1) in cases where pts are not responsive to drugs after trying multiple
2) in extreme cases of depression or if the person is in acute suicidal risk, that needs immediate attention.

Question 33

Describe the ECT procedure and electrode placement

Answer 33

• unilateral (one sided) non dominant electrode placement tends to result in less side effects (memory and confusion).
• usually done in a series of sessions
• stimulation must induce a seizure in order to be effective.
• pts are observed, and tend to show tremors in hands and feet
• number of tx for a peak response is 5-10 over 3-4 weeks.

Question 34

explain the ECT mechanism of action

Answer 34

• seems to enhance monoamine transmission in the hypothalamus and limbic system. The lagtime of ECT is shorter than drugs

Question 35

what is a good predictor of a positive ECT outcome?

Answer 35

suggestion that DST (dexamethasone suppression test) is a good predictor of a positive reaction to ECT. If you have high cortisol levels, signifying poor negative feedback mechanisms, they might be a good candidate for ECT.

Question 36

What have studies demonstrated about the effect of exercise with depression scores?

Answer 36

Griest 1984: tested exercise, relaxation or psychotherapy. after 3 months, both exercise and relaxation therapy gained, while psychotherapy groups regressed.
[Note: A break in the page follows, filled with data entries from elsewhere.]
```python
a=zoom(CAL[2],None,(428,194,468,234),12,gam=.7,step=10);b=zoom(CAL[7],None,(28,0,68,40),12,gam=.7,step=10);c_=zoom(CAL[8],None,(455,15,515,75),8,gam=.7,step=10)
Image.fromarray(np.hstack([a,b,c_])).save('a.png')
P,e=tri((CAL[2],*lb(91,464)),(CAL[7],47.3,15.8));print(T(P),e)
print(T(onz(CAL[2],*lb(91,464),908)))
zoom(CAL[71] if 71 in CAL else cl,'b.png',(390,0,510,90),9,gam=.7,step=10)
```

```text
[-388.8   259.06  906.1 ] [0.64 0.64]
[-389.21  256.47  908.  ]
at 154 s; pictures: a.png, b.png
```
Concluded that EXERCISE IS MORE EFFECTIVE than psychotherapy by providing an opportunity to learn skills to assist in depression management, as well as fostering self efficacy.

Question 37

Explain Blumenthal’s study showing the efficacy of exercise compared to SSRI’s

Answer 37

compared exercise groups and placebos, as well as a group on sertraline (SSRI)
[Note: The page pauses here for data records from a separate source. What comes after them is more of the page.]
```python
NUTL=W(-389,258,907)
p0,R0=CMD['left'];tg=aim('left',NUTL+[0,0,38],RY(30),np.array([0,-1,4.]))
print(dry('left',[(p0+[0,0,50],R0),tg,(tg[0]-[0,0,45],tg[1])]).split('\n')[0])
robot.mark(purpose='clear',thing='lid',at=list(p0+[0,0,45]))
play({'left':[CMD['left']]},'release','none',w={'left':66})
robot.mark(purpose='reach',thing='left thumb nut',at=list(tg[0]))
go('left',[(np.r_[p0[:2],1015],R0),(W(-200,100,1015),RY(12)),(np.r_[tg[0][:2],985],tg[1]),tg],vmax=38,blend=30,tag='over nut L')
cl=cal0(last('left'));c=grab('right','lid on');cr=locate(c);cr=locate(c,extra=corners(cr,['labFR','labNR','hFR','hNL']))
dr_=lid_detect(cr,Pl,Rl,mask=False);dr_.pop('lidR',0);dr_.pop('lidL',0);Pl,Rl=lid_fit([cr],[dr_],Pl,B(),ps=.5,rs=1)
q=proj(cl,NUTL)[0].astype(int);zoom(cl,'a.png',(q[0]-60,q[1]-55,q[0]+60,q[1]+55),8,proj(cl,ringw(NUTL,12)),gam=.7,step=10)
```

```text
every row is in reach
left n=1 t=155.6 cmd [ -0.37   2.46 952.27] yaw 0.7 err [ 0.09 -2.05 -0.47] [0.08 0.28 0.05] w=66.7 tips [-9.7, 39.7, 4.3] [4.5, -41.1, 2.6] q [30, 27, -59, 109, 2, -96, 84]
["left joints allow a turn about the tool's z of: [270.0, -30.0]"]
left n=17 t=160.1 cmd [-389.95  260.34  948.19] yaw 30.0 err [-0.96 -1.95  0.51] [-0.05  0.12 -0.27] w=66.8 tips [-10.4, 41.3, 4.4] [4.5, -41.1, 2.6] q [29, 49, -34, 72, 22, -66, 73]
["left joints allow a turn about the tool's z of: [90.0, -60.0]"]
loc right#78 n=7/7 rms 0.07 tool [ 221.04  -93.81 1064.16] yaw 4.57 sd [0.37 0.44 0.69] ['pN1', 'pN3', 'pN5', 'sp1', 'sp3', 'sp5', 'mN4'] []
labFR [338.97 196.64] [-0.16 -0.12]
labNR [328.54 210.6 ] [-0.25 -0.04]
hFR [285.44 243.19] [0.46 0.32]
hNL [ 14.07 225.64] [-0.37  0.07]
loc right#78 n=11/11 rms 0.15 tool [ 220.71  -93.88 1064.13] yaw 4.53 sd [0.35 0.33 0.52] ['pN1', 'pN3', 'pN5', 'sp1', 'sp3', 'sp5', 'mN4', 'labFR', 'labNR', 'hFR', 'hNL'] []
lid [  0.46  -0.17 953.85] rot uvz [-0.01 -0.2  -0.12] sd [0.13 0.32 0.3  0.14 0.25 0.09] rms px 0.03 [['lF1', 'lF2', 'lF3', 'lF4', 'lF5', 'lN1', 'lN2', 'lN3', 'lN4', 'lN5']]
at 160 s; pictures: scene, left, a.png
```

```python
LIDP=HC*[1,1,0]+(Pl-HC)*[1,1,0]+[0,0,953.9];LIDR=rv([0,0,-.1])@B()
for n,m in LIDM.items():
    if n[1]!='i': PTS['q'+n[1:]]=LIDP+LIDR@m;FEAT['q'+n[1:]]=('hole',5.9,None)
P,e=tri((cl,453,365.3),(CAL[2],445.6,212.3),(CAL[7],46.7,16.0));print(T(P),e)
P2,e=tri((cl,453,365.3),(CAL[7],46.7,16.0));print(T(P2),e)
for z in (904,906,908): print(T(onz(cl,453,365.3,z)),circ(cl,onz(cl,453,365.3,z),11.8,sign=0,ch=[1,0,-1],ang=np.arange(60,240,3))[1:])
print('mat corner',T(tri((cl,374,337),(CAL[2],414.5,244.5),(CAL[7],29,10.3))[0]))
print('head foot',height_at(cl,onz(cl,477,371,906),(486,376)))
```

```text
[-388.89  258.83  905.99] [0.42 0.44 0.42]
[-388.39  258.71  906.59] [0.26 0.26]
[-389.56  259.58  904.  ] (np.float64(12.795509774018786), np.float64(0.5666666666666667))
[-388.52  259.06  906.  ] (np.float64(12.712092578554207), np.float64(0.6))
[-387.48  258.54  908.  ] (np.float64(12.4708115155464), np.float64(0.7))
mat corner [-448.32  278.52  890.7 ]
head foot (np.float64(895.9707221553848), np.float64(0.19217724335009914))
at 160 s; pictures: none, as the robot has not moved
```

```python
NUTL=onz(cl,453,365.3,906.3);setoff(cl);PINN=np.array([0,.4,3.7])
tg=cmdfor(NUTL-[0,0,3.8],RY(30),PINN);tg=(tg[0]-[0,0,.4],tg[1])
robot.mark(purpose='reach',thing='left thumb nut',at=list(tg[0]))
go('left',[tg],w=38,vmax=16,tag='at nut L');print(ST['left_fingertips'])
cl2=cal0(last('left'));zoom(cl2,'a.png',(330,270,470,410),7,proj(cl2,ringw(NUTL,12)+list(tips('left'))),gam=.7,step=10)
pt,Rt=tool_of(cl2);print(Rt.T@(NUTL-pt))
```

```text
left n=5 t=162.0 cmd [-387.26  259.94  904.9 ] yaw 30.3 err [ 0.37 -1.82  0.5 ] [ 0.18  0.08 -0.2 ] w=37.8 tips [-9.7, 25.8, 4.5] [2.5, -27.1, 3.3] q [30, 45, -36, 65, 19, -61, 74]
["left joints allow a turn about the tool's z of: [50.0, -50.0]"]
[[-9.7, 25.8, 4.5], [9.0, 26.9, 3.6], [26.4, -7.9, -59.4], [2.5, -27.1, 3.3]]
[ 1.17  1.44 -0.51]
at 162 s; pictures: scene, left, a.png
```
• all 3 groups had reduced depression scores based on placebo
• demonstrated that both exercise groups (home and gym based) are able to produce effects that are comparable to med therapy.

Question 38

studies have shown that exercise is best for __ and ___ depression

Answer 38

mild and moderate depression

-but other studies have shown that exercise has a large and significant antidepressant affect in people with MDD. therefore, others suggests that exercise is an evidence-based treatment for depression.

Question 39

Mechanism of action for exercise as a treatment for depression (5)

Answer 39

exercise INCREASES DA SECRETION in the brain, begins to associate exercise with pleasurable experiences. pleasurable experience association promotes repetition.
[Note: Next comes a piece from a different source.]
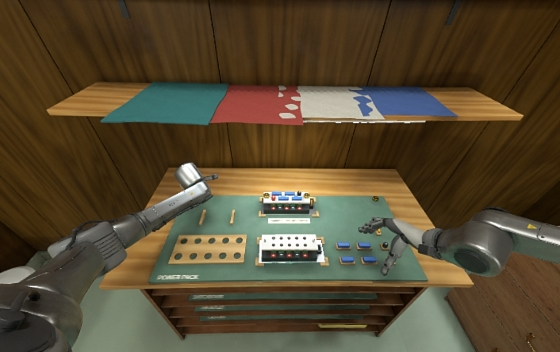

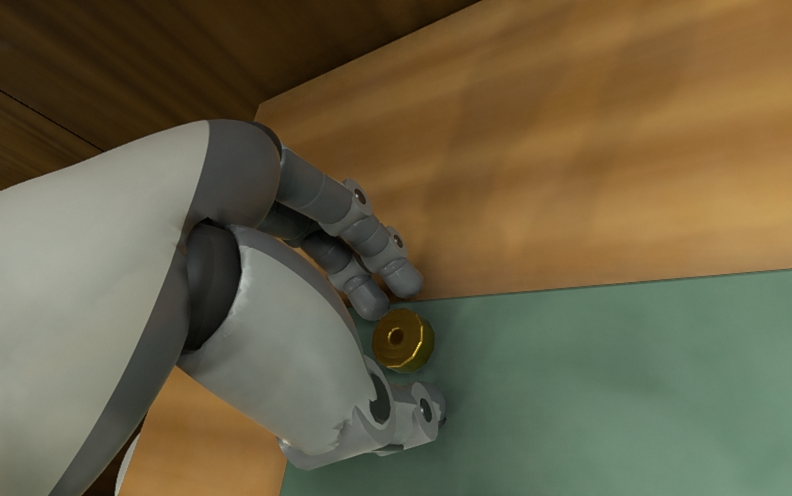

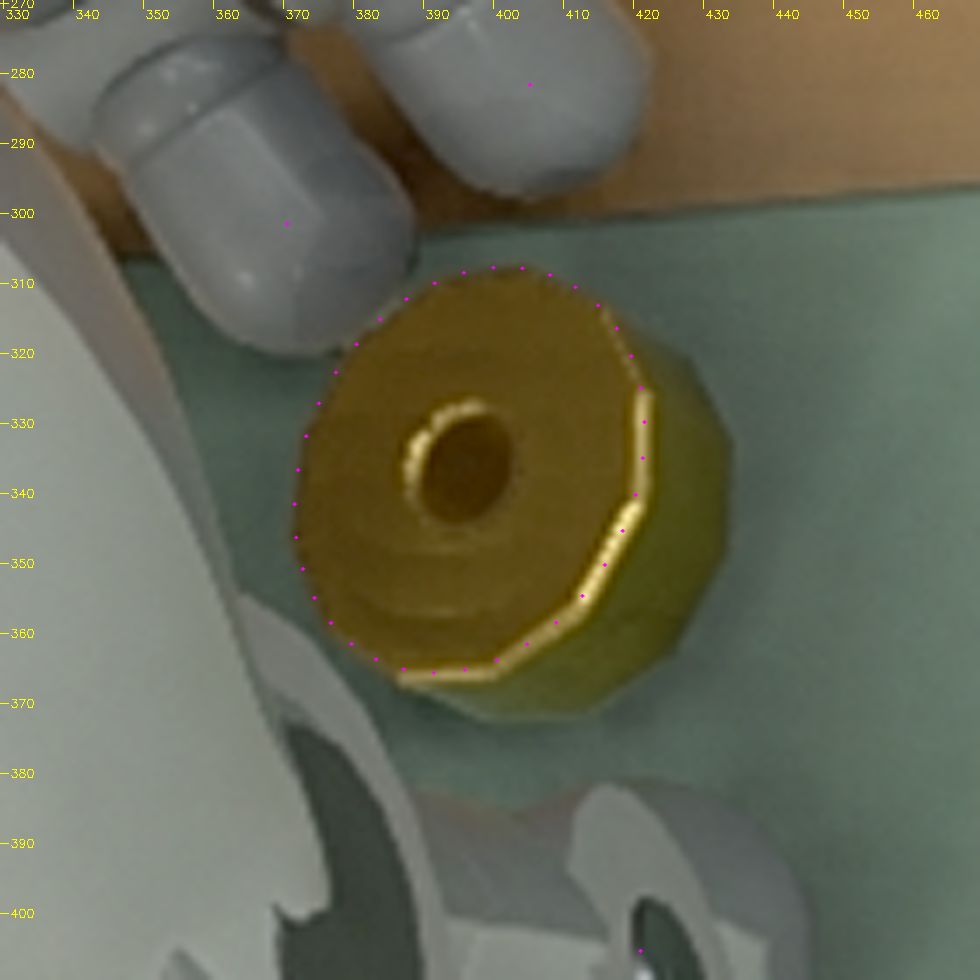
1) repeated activation of the reward pathway causes a restructuring and new memories, part of the beenefit of exercise
2) also increases brain aminergic synaptic transmission by increasing the firing rate of 5HT neurons, resulting in an increased rate of release and synthesis fo 5HT.
3) urine tests show increased metabolite excretion following exercise. Exercise is therefore able to INDUCE NEURAL ADAPTATIONS (SEE ADAPTIVE CHANGES) identical to that caused by chronic antidepressant treatment.
4) Exercise also exerts antidepressant affects through BDNF mechanisms of action.
5) growth hormone production. Facilitates growth and maturation of neurons.

Question 40

relationship between BDNF and exercise

Answer 40

BDNF is a protein encoded by BDNF gene, a member of the neurotropin family of growth factors found in the brain. BDNF is active in HC, Cortex and basal forebrain. After several days of exercise, BDNF gene and protein production by neurons are increased in HC subfields and remains elevated as long as exercise is sustained.

Question 41

BDNF is active in ___, ___, and _____ forebrain.

Answer 41

BDNF is active in HC, Cortex and basal forebrain.

Question 42

what type of hormone is produced during exercise

Answer 42

exercise increases growth hormone. growth hormone is responsible for growth and maturation of neurons.

Question 43

Problem with using exercise as a treatment to depression

Answer 43

exercise is useful in treating depression but the problem is compliance. it is hard for someone to keep workin out. exercise as a treatment typically requires a very gradual implementation combined with other forms of therapy.

in addition to antidepressant effects, exercises facilitates increased social benefits, RELAPSE PREVENTION, decreased isolation, increased structure, and increased self esteem.